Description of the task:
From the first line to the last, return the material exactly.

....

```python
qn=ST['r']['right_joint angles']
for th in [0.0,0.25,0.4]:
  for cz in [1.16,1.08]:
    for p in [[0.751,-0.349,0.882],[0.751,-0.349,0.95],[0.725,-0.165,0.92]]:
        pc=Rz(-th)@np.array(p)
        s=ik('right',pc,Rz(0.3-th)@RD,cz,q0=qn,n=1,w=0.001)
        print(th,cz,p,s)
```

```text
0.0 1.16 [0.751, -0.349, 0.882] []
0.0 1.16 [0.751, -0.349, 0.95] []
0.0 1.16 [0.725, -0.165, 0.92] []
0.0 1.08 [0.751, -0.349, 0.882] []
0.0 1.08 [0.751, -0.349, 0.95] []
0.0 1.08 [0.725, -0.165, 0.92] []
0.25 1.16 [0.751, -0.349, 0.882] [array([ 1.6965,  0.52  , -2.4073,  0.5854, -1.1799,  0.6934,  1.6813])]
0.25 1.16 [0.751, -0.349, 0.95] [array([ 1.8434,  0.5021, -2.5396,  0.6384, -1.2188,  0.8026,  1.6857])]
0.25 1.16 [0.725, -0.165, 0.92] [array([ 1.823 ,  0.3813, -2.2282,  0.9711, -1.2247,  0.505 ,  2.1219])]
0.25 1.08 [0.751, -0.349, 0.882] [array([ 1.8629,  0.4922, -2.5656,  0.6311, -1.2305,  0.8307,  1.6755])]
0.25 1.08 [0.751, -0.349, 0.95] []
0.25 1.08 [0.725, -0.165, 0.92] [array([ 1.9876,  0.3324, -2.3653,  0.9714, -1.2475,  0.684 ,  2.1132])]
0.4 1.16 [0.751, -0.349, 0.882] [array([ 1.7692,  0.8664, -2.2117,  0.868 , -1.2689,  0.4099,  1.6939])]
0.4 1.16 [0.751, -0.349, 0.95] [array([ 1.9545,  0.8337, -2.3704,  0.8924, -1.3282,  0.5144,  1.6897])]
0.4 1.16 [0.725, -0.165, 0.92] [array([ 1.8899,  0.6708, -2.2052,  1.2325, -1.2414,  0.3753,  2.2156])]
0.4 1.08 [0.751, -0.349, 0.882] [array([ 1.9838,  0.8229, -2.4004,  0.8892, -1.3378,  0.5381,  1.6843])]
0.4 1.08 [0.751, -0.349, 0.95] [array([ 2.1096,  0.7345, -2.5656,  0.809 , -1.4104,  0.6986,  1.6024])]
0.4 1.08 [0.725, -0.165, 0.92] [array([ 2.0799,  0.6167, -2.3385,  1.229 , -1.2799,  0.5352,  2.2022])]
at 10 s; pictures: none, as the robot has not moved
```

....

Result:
```python
qn=ST['r']['right_joint angles']
for th in [0.0,0.25,0.4]:
  for cz in [1.16,1.08]:
    for p in [[0.751,-0.349,0.882],[0.751,-0.349,0.95],[0.725,-0.165,0.92]]:
        pc=Rz(-th)@np.array(p)
        s=ik('right',pc,Rz(0.3-th)@RD,cz,q0=qn,n=1,w=0.001)
        print(th,cz,p,s)
```

```text
0.0 1.16 [0.751, -0.349, 0.882] []
0.0 1.16 [0.751, -0.349, 0.95] []
0.0 1.16 [0.725, -0.165, 0.92] []
0.0 1.08 [0.751, -0.349, 0.882] []
0.0 1.08 [0.751, -0.349, 0.95] []
0.0 1.08 [0.725, -0.165, 0.92] []
0.25 1.16 [0.751, -0.349, 0.882] [array([ 1.6965,  0.52  , -2.4073,  0.5854, -1.1799,  0.6934,  1.6813])]
0.25 1.16 [0.751, -0.349, 0.95] [array([ 1.8434,  0.5021, -2.5396,  0.6384, -1.2188,  0.8026,  1.6857])]
0.25 1.16 [0.725, -0.165, 0.92] [array([ 1.823 ,  0.3813, -2.2282,  0.9711, -1.2247,  0.505 ,  2.1219])]
0.25 1.08 [0.751, -0.349, 0.882] [array([ 1.8629,  0.4922, -2.5656,  0.6311, -1.2305,  0.8307,  1.6755])]
0.25 1.08 [0.751, -0.349, 0.95] []
0.25 1.08 [0.725, -0.165, 0.92] [array([ 1.9876,  0.3324, -2.3653,  0.9714, -1.2475,  0.684 ,  2.1132])]
0.4 1.16 [0.751, -0.349, 0.882] [array([ 1.7692,  0.8664, -2.2117,  0.868 , -1.2689,  0.4099,  1.6939])]
0.4 1.16 [0.751, -0.349, 0.95] [array([ 1.9545,  0.8337, -2.3704,  0.8924, -1.3282,  0.5144,  1.6897])]
0.4 1.16 [0.725, -0.165, 0.92] [array([ 1.8899,  0.6708, -2.2052,  1.2325, -1.2414,  0.3753,  2.2156])]
0.4 1.08 [0.751, -0.349, 0.882] [array([ 1.9838,  0.8229, -2.4004,  0.8892, -1.3378,  0.5381,  1.6843])]
0.4 1.08 [0.751, -0.349, 0.95] [array([ 2.1096,  0.7345, -2.5656,  0.809 , -1.4104,  0.6986,  1.6024])]
0.4 1.08 [0.725, -0.165, 0.92] [array([ 2.0799,  0.6167, -2.3385,  1.229 , -1.2799,  0.5352,  2.2022])]
at 10 s; pictures: none, as the robot has not moved
```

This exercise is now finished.